On September 30, 2008, our credit facility was amended to reduce the maximum available for borrowing under the revolving line of credit, equipment loan and commercial real estate loan to approximately $42.6 million, increase the interest rate on outstanding borrowings to LIBOR plus 4% and amended certain financial and operating covenants.
 
On October 1, 2008, our credit facility was amended to extend the maturity date of the revolving portion of the credit facility from April 13, 2009 to October 13, 2009, provided we achieved certain operating results during the quarter ended December 26, 2008.  If we were unable to achieve the required results, the maturity date for the revolving portion of the credit facility would be April 13, 2009.  We achieved the required operating results during the quarter ended December 26, 2008, and as such, the maturity date on the revolving portion of our credit facility is October 13, 2009.
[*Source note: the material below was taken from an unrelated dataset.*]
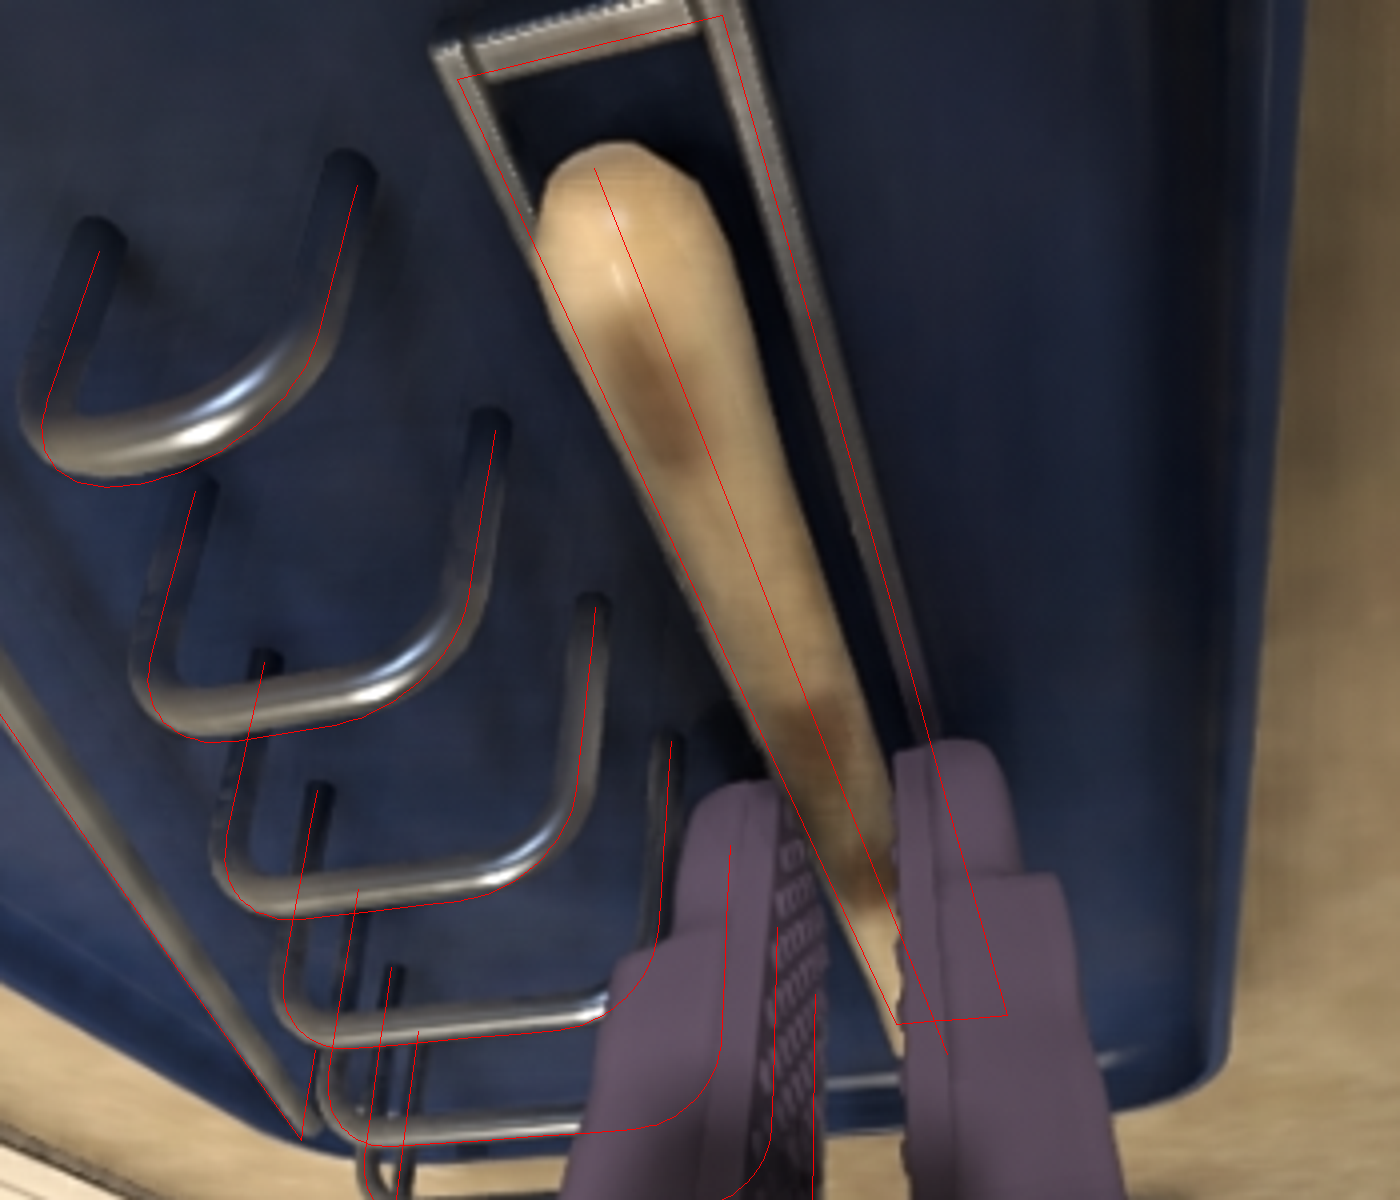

5.  Warranty and Guarantees
 
Warranty —We accrue for the estimated cost of the warranty on our systems, which includes the cost of the labor and parts necessary to repair systems during the warranty period. The amounts recorded in the warranty accrual are estimated based on actual historical costs incurred and on estimated probable future expenses related to current sales. The warranty accrual is adjusted over the warranty period based on actual costs incurred. Systems typically have warranty periods ranging from one to three years. The components of the warranty accrual are as follows (in thousands):
 
   
Quarter Ended
 
   
December 26,
   
December 28,
 
   
2008
   
2007
 
             
Beginning warranty accrual
  $ 6,143     $ 11,222  
Additional accruals for new shipments
    434       625  
Warranty costs incurred
    (1,615 )     (2,042 )
Expiration and change in liability for pre-existing warranties
               
  during the period
    (410 )     -  
Ending warranty accrual
  $ 4,552     $ 9,805  
 
Guarantees —In addition to product warranties, we, from time to time, in the normal course of business, indemnify certain customers against third-party claims that our products, when used for their intended purposes, infringe the intellectual property rights of such third party or other claims made against certain parties. It is not possible to determine the maximum potential amount of liability under these indemnification obligations due to the limited history of prior indemnification claims and the unique facts and circumstances that are likely to be involved in each particular claim. Historically, we have never made payments under these obligations and no liabilities have been recorded for these obligations on the balance sheet at December 26, 2008 and September 26, 2008, respectively.
 

6.  Restructuring and Other Charges

During fiscal 2008, we began implementation of a significant global restructuring based on an analysis of our product strategy, served markets and internal operations.  In order to streamline our operations and align product offerings with the current market conditions, we have and will continue to downsize programs, products and spending related to trench capacitor technology for DRAM and will decrease our overall dependence on the DRAM market.  The restructuring of our global workforce, products and business operations was designed to reduce our overall cost structure, as well as improve operational execution and financial performance.  We have refocused on our core strengths in the ALD, Etch and PVD technologies, while moving away from the development of large batch thermal systems.  We intend to continue to service and support our current global installed base.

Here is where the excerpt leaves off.